So, given a desktop that you log in, how many pixels do we consume and how much do we leave for apps? Well, by default here’s how GNOME 2.x, 3.0, and Unity consume your pixels. These are the amount of pixels (broken down by resolution) that these three desktops use:

I measured Unity twice here. By default if there’s nothing in the way, we show you the launcher, if you move a window there or maximize, we get out of the way (the green bar). So, GNOME 2.x takes up a given amount of space no matter what. Unity takes more but gets out of your way once you start using it to about the same level as GNOME 3.0. Notice how both GNOME 3.0 and Unity are already giving the pixels back where they belong, to applications. :)

Next we have how much space we take up when working, for me I maximize my applications.  We maximized the window in GNOME 3.0 by dragging it to the top bar to measure it but didn’t take into account the window decorations and stuff. Still, much better across the board. I only measured Unity once because the launcher in this state goes away.

But wait a minute, doesn’t the application menu belong to the application? Let’s measure how much UI Unity consumes if we give the menu back to the application. So when you maximize an app the only UI Unity uses up is the home button, the window controls, and the indicators. There could still be dead space there in the menu, but that really depends on the length of the menu and per application, and I’m not going to go measure half the archive.

Caveats and Conclusions

a) GNOME 2.x is fat… :)

b) When you use them GNOME 3.0 and Unity are trending towards giving real estate back to applications. (I think this is good)
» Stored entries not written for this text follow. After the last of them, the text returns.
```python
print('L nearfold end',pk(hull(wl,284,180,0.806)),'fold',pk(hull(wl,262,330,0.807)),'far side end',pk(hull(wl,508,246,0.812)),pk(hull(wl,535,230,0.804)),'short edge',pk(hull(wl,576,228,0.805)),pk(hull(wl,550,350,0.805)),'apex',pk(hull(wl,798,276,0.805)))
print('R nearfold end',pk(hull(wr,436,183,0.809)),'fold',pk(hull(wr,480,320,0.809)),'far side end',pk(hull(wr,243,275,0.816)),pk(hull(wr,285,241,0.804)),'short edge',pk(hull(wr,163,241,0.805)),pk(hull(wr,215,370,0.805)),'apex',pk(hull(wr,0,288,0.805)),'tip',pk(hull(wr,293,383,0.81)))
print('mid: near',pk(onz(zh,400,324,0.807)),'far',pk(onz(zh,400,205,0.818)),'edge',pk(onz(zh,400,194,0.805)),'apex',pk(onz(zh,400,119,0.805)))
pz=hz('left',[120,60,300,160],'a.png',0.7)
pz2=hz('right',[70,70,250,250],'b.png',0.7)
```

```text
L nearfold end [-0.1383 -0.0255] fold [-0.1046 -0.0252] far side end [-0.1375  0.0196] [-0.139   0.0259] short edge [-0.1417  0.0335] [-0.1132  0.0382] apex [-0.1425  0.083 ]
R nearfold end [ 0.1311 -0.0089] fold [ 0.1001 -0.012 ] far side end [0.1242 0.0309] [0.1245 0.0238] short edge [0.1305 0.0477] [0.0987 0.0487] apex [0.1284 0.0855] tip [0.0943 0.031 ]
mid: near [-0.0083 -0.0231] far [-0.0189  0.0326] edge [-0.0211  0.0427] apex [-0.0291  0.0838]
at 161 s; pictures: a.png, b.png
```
c) Unity does give the most space back, but remember that’s really all I’m measuring, this doesn’t imply that it’s better (or worse), and it also doesn’t take into account how we actually interact with the desktops, it’s just a raw measurement of pixels. Sorry guys, no flamebait here.

d) We didn’t measure how much space ayatana-scrollbars save you. This would be nice to know.

e) We didn’t take into account overlay-ish things like the dash or the overlay thing that GNOME Shell does. It could very well be that those UI interactions mean that you don’t have to care about those pixels (or care more), but that’s for an expert to figure out, my goal was just to figure out “Is it just me or are desktops following browser chrome trends?

f) We didn’t take into account full screening applications.